In like manner the reformers summon conventions, and vote and resolve
in multitude. Not so, O friends! will the God deign to enter and inhabit you,
but by a method precisely the reverse. It is only as a man puts off all foreign
support, and stands alone, that I see him to be strong and to prevail. He is
weaker by every recruit to his banner. Is not a man better than a town? Ask
nothing of men, and in the endless mutation, thou only firm column must
presently appear the upholder of all that surrounds thee.

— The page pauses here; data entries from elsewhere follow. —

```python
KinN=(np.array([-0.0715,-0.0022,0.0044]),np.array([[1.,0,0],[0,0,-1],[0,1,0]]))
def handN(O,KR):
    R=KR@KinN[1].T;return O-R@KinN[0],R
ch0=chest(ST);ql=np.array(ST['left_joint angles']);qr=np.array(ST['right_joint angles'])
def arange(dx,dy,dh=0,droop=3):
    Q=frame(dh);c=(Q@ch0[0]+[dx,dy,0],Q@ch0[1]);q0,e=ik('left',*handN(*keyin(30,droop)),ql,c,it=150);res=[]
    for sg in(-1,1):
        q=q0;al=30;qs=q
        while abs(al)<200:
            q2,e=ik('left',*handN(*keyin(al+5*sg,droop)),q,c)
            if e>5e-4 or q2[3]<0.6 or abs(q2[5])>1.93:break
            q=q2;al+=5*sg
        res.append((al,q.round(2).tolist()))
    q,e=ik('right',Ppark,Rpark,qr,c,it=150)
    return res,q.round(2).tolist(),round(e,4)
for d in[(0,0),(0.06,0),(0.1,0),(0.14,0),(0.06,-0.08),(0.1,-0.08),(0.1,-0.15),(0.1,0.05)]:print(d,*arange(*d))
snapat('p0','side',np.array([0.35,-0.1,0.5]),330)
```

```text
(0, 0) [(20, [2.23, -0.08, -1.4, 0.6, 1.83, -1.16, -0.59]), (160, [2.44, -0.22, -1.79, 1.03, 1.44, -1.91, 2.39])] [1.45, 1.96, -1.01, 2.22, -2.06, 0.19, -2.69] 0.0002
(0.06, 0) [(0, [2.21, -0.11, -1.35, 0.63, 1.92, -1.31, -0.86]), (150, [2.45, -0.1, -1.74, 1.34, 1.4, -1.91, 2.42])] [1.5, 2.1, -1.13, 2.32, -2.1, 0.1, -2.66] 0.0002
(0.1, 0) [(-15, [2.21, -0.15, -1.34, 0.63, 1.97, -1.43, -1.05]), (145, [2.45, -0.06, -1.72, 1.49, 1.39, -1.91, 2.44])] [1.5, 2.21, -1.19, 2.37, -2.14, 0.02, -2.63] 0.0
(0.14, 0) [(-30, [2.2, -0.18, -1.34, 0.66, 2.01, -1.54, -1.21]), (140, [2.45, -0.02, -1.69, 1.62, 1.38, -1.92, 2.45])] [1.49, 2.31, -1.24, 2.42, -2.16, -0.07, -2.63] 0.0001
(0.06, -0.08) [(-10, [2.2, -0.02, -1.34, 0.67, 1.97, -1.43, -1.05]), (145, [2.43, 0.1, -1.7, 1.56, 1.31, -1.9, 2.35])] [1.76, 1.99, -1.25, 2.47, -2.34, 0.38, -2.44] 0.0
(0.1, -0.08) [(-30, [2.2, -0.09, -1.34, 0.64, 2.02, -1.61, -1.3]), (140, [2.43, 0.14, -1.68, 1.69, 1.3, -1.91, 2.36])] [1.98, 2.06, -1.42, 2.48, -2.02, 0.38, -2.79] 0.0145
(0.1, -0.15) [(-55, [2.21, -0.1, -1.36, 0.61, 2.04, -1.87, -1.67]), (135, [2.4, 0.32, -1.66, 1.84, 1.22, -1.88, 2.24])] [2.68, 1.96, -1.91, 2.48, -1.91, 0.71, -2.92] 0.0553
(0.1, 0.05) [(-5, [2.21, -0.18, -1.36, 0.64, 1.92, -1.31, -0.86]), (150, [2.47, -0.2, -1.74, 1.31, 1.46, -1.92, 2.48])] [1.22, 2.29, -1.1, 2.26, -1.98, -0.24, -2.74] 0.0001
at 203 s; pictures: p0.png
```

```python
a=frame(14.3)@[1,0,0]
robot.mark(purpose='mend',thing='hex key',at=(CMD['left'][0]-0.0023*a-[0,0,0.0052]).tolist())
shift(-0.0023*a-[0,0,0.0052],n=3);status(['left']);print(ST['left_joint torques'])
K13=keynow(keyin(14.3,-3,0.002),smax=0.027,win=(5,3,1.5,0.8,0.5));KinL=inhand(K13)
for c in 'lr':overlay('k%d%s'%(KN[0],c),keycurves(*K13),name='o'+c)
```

He who knows
that power is inborn, that he is weak because he has looked for good out
of him and elsewhere, and so perceiving, throws himself unhesitatingly on
his thought, instantly rights himself, stands in the erect position, commands
his limbs, works miracles; just as a man who stands on his feet is stronger
than a man who stands on his head.

So use all that is called Fortune. Most men gamble with her, and gain
all, and lose all, as her wheel rolls. But do thou leave as unlawful these
winnings, and deal with Cause and Effect, the chancellors of God. In the
Will work and acquire, and thou hast chained the wheel of Chance, and
shalt sit hereafter out of fear from her rotations. A political victory, a rise
of rents, the recovery of your sick, or the return of your absent friend, or
some other favorable event, raises your spirits, and you think good days
are preparing for you. Do not believe it. Nothing can bring you peace but
yourself. Nothing can bring you peace but the triumph of principles.

*Do not seek yourself outside yourself.